Often it is worthwhile to track the property and the individuals long after. This is the process of putting yourself into a sphere of influence by demonstrating your willingness to weather the ups and downs.
Also keep in mind that once a home enters the foreclosure process by way of a notice of default, it’s no longer an inside game—it’s on everyone else’s radar as well.
5. Nothing Beats Knowing Your Market and Direct Marketing
Even with sound attorney relationships in place and a habit of checking obituaries, nothing will prove more fruitful than using a tool like PropertyRadar to identify your market, glean insights from market intelligence, and routinely direct market to targeted local lists.
Create lists of properties and owners and set up alerts to track changes, both within PropertyRadar and by leveraging Google alerts (among many ways) to stay on top of anyone and everyone in your defined geographic market, sometimes referred to as a FARM.
We’ve found that real estate investors and Realtors® who work the occasional life event deal find it through direct marketing and the relationships they’ve cultivated over time.
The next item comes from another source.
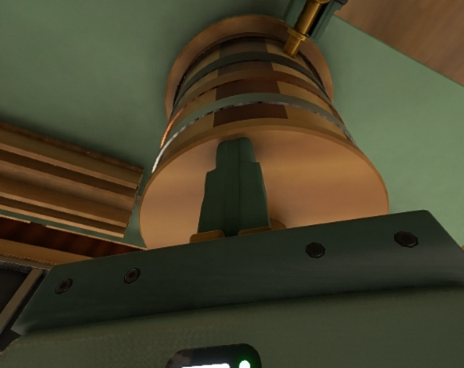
Then they use PropertyRadar to build lists and track activity. Direct marketing with postcards, letters, and neighborhood canvassing by way of door-knocking to perfect your lists all consistently prove to yield results.
Summary
In summary, the real value in finding probate-related real estate deals is not found in probate public record lists, it’s the actual life event that triggered it. Not blindly mailing to probate public records.
Savvy real estate investors and Realtors® who have profited from life event or distresses related investments have done so because of knowing their market, developing targeted lists, performing due diligence on those lists, developing a brand reputation, and personal relationships, and persistently direct marketing to those lists.